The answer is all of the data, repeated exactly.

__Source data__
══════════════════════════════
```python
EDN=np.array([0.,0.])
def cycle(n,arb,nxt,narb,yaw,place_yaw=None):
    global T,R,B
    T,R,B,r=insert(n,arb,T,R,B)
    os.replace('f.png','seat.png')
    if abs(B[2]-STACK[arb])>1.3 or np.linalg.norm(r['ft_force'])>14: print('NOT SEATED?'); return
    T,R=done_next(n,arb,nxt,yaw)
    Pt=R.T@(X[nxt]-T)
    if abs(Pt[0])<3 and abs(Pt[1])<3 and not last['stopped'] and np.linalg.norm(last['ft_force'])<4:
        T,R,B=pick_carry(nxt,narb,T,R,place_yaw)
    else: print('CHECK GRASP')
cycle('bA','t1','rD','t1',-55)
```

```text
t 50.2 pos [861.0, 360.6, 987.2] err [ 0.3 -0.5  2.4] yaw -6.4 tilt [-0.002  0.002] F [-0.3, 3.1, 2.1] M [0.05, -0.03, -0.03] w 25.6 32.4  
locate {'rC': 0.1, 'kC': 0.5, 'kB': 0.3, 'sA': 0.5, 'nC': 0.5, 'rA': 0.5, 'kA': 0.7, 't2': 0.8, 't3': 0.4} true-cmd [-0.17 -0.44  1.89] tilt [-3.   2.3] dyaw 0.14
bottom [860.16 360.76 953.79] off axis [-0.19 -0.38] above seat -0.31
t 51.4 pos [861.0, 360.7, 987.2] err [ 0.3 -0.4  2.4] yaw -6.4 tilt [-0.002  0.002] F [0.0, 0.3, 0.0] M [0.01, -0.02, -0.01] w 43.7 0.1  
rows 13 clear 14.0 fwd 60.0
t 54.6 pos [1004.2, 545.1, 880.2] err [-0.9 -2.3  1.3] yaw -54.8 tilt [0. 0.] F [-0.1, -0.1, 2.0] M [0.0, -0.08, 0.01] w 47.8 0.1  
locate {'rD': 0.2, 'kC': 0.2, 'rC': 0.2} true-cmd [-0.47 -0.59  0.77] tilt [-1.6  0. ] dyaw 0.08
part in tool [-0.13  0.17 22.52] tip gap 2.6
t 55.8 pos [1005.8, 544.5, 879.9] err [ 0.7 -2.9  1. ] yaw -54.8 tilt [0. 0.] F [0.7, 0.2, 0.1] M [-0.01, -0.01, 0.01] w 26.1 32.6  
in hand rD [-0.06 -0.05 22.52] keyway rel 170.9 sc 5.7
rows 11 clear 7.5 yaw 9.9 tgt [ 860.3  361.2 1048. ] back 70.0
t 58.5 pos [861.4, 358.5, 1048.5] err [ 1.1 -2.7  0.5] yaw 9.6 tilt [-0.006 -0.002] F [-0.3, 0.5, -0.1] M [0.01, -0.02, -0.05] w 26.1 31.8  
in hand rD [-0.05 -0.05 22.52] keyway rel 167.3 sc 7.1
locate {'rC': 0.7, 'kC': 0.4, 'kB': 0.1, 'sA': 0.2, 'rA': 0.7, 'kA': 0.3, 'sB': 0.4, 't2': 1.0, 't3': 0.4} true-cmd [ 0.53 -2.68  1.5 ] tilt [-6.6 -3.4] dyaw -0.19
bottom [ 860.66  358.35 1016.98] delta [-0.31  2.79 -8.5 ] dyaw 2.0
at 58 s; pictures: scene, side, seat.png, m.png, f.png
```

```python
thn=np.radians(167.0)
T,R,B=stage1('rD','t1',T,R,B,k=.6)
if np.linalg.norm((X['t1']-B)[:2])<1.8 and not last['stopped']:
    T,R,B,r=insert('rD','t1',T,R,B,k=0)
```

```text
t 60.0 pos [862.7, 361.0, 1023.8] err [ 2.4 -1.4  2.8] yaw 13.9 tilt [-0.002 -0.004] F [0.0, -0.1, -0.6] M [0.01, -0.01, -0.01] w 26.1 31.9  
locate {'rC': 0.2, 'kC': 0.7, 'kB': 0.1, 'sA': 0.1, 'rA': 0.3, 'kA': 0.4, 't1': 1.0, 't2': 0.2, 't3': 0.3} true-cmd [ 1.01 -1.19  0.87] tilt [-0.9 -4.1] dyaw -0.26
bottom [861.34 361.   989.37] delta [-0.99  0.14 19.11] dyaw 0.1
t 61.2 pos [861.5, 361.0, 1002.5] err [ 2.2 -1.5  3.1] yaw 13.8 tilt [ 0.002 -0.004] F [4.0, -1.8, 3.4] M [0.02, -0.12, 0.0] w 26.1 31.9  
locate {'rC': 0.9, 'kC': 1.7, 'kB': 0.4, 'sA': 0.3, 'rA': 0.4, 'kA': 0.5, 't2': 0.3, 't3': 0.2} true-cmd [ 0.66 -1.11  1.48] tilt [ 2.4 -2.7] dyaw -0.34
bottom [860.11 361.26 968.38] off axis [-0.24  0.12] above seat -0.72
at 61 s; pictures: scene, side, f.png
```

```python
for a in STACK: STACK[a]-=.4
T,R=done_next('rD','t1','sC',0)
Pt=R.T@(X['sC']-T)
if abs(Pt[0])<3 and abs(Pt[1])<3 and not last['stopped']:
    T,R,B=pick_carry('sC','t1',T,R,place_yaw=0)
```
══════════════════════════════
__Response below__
```python
EDN=np.array([0.,0.])
def cycle(n,arb,nxt,narb,yaw,place_yaw=None):
    global T,R,B
    T,R,B,r=insert(n,arb,T,R,B)
    os.replace('f.png','seat.png')
    if abs(B[2]-STACK[arb])>1.3 or np.linalg.norm(r['ft_force'])>14: print('NOT SEATED?'); return
    T,R=done_next(n,arb,nxt,yaw)
    Pt=R.T@(X[nxt]-T)
    if abs(Pt[0])<3 and abs(Pt[1])<3 and not last['stopped'] and np.linalg.norm(last['ft_force'])<4:
        T,R,B=pick_carry(nxt,narb,T,R,place_yaw)
    else: print('CHECK GRASP')
cycle('bA','t1','rD','t1',-55)
```

```text
t 50.2 pos [861.0, 360.6, 987.2] err [ 0.3 -0.5  2.4] yaw -6.4 tilt [-0.002  0.002] F [-0.3, 3.1, 2.1] M [0.05, -0.03, -0.03] w 25.6 32.4  
locate {'rC': 0.1, 'kC': 0.5, 'kB': 0.3, 'sA': 0.5, 'nC': 0.5, 'rA': 0.5, 'kA': 0.7, 't2': 0.8, 't3': 0.4} true-cmd [-0.17 -0.44  1.89] tilt [-3.   2.3] dyaw 0.14
bottom [860.16 360.76 953.79] off axis [-0.19 -0.38] above seat -0.31
t 51.4 pos [861.0, 360.7, 987.2] err [ 0.3 -0.4  2.4] yaw -6.4 tilt [-0.002  0.002] F [0.0, 0.3, 0.0] M [0.01, -0.02, -0.01] w 43.7 0.1  
rows 13 clear 14.0 fwd 60.0
t 54.6 pos [1004.2, 545.1, 880.2] err [-0.9 -2.3  1.3] yaw -54.8 tilt [0. 0.] F [-0.1, -0.1, 2.0] M [0.0, -0.08, 0.01] w 47.8 0.1  
locate {'rD': 0.2, 'kC': 0.2, 'rC': 0.2} true-cmd [-0.47 -0.59  0.77] tilt [-1.6  0. ] dyaw 0.08
part in tool [-0.13  0.17 22.52] tip gap 2.6
t 55.8 pos [1005.8, 544.5, 879.9] err [ 0.7 -2.9  1. ] yaw -54.8 tilt [0. 0.] F [0.7, 0.2, 0.1] M [-0.01, -0.01, 0.01] w 26.1 32.6  
in hand rD [-0.06 -0.05 22.52] keyway rel 170.9 sc 5.7
rows 11 clear 7.5 yaw 9.9 tgt [ 860.3  361.2 1048. ] back 70.0
t 58.5 pos [861.4, 358.5, 1048.5] err [ 1.1 -2.7  0.5] yaw 9.6 tilt [-0.006 -0.002] F [-0.3, 0.5, -0.1] M [0.01, -0.02, -0.05] w 26.1 31.8  
in hand rD [-0.05 -0.05 22.52] keyway rel 167.3 sc 7.1
locate {'rC': 0.7, 'kC': 0.4, 'kB': 0.1, 'sA': 0.2, 'rA': 0.7, 'kA': 0.3, 'sB': 0.4, 't2': 1.0, 't3': 0.4} true-cmd [ 0.53 -2.68  1.5 ] tilt [-6.6 -3.4] dyaw -0.19
bottom [ 860.66  358.35 1016.98] delta [-0.31  2.79 -8.5 ] dyaw 2.0
at 58 s; pictures: scene, side, seat.png, m.png, f.png
```

```python
thn=np.radians(167.0)
T,R,B=stage1('rD','t1',T,R,B,k=.6)
if np.linalg.norm((X['t1']-B)[:2])<1.8 and not last['stopped']:
    T,R,B,r=insert('rD','t1',T,R,B,k=0)
```

```text
t 60.0 pos [862.7, 361.0, 1023.8] err [ 2.4 -1.4  2.8] yaw 13.9 tilt [-0.002 -0.004] F [0.0, -0.1, -0.6] M [0.01, -0.01, -0.01] w 26.1 31.9  
locate {'rC': 0.2, 'kC': 0.7, 'kB': 0.1, 'sA': 0.1, 'rA': 0.3, 'kA': 0.4, 't1': 1.0, 't2': 0.2, 't3': 0.3} true-cmd [ 1.01 -1.19  0.87] tilt [-0.9 -4.1] dyaw -0.26
bottom [861.34 361.   989.37] delta [-0.99  0.14 19.11] dyaw 0.1
t 61.2 pos [861.5, 361.0, 1002.5] err [ 2.2 -1.5  3.1] yaw 13.8 tilt [ 0.002 -0.004] F [4.0, -1.8, 3.4] M [0.02, -0.12, 0.0] w 26.1 31.9  
locate {'rC': 0.9, 'kC': 1.7, 'kB': 0.4, 'sA': 0.3, 'rA': 0.4, 'kA': 0.5, 't2': 0.3, 't3': 0.2} true-cmd [ 0.66 -1.11  1.48] tilt [ 2.4 -2.7] dyaw -0.34
bottom [860.11 361.26 968.38] off axis [-0.24  0.12] above seat -0.72
at 61 s; pictures: scene, side, f.png
```

```python
for a in STACK: STACK[a]-=.4
T,R=done_next('rD','t1','sC',0)
Pt=R.T@(X['sC']-T)
if abs(Pt[0])<3 and abs(Pt[1])<3 and not last['stopped']:
    T,R,B=pick_carry('sC','t1',T,R,place_yaw=0)
```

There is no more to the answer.